Commanders and leaders
- Ahmed Pasha: Peter Wittgenstein Louis de Langeron Loggin Osipovich Roth Georgi Mamarchev

Strength
- 12,000: 30,000

Casualties and losses
- 3,000 killed and wounded: 7,000 killed and wounded

= Siege of Silistra (1828) =

1829 battle of the Russo-Turkish War (1828–1829)

The siege of Silistra (July 21 – November 8, 1828) was an unsuccessful Russian siege during the Russo-Turkish War, 1828–1829.

== Siege ==

General Roth, who besieged Silistra on July 21, had 10,000 men and 36 cannons under his command. In response to the heavy artillery fire of the Russian side throughout August, the Turkish garrison managed to inflict losses on the besiegers with sortie operations.

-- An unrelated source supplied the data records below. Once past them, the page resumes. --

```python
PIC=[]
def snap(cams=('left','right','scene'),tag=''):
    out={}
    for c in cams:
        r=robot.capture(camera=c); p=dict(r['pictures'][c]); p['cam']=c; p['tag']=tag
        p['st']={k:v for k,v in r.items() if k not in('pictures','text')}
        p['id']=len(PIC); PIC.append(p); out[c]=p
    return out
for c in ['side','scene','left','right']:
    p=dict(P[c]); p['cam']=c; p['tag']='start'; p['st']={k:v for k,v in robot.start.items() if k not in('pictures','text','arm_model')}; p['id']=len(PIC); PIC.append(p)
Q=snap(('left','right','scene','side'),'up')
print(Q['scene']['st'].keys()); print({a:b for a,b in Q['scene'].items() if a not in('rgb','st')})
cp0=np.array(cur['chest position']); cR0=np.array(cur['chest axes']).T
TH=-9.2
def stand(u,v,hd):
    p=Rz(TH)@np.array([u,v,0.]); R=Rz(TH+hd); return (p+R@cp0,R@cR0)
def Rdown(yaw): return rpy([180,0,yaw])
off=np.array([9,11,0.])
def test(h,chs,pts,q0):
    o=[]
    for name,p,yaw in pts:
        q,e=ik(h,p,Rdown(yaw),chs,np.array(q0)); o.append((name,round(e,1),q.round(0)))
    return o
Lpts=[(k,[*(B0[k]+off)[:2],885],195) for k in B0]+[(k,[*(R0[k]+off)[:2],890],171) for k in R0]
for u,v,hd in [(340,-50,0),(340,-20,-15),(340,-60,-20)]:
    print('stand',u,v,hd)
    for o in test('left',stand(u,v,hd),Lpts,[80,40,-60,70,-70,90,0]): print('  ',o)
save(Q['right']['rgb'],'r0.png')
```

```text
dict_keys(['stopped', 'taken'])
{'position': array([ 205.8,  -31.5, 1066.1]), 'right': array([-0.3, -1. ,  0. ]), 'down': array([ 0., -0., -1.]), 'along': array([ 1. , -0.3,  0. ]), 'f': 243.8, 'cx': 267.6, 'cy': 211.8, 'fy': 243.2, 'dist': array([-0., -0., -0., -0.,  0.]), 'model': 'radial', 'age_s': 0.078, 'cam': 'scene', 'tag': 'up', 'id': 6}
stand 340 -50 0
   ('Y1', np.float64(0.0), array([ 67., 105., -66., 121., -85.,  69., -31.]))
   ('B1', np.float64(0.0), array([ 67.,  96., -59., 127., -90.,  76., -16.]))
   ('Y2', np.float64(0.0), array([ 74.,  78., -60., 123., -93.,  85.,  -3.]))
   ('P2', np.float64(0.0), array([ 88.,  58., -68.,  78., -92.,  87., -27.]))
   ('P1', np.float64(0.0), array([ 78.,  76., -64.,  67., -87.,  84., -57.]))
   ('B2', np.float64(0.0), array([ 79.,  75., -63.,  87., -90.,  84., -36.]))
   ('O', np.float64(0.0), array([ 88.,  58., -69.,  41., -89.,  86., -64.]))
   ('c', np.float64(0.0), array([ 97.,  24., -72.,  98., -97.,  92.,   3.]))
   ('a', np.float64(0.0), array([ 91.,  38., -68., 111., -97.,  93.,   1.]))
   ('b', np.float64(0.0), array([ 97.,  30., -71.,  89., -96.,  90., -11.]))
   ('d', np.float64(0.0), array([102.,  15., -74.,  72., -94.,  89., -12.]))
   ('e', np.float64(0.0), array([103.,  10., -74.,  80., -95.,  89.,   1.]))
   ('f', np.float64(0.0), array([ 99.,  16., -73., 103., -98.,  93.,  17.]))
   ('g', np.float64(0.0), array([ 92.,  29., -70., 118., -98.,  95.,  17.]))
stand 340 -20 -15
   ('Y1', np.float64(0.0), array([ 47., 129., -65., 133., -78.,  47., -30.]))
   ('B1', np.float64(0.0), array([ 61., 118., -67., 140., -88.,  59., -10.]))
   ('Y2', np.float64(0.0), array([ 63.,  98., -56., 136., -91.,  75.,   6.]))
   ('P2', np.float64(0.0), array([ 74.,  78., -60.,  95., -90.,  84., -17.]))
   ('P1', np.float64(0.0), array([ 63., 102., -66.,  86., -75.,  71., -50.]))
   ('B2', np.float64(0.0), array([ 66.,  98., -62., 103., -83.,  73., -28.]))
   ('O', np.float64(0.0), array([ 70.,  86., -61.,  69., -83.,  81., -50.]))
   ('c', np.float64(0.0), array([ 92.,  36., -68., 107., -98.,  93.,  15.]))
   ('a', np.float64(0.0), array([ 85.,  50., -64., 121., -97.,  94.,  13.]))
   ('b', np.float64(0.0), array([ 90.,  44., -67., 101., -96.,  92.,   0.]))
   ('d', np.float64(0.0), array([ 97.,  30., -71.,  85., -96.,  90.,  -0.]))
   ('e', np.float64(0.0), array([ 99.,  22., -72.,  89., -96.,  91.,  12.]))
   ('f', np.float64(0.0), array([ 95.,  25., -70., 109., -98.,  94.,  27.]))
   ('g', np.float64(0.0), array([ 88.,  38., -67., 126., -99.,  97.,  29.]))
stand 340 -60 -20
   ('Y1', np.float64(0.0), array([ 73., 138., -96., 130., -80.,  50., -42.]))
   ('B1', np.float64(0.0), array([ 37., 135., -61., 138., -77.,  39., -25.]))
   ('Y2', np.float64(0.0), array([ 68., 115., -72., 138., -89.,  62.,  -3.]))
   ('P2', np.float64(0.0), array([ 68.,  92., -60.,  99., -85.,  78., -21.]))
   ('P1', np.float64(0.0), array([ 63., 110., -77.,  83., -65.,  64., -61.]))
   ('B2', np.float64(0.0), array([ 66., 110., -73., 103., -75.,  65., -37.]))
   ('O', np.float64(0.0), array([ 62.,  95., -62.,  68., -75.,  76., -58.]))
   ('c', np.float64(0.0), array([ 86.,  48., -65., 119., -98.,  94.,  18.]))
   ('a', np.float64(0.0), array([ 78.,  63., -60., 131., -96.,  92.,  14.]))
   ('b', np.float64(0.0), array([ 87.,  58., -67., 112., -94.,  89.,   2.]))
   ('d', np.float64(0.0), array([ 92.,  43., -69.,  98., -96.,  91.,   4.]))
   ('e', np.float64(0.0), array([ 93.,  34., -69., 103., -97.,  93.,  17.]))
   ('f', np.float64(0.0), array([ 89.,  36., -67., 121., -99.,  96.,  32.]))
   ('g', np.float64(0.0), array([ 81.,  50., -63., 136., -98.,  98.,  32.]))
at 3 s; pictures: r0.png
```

On September 11, in order to ensure that the military troops and ammunition reinforcements coming from Shumen could enter the castle, the attack was made with the support of heavy artillery fire from the castle, and 5,000 additional Turkish soldiers and ammunition entered the Silistra castle.

The effective exit from the castle on September 27 cost the Russian army more than 2,000 casualties, compared to the Turkish garrison's loss of 500 soldiers. After heavy losses, the besieging Russian army was reinforced with the 2nd Infantry Corps and 62 siege guns coming from Russian Empire. In this way, the total number of Russian siege troops in front of Silistra reached 25,000 soldiers (30,000 towards the end of the siege). In addition, the Russian army aimed to bring the 3rd Corps, one of the armies besieging Shumen, to Silistra and intensify their attacks and capture the castle as soon as possible, but due to the autumn conditions making the roads increasingly impassable. He could not implement these plans.

Although the Russian army launched a two-day general attack on the castle on November 2, they suffered heavy losses. The surrender offer sent to the castle by the Russian army, who thought that the attack had shaken the Turkish garrison, was also rejected. As a result of the 111-day siege, the Tür garrison suffered approximately 3,000 casualties and the Russian army lost more than 7,000.

Thereupon, in the face of the danger of winter approaching, the Russian army lifted the siege on November 8, 1828, and began to retreat north of Danube towards Wallachia.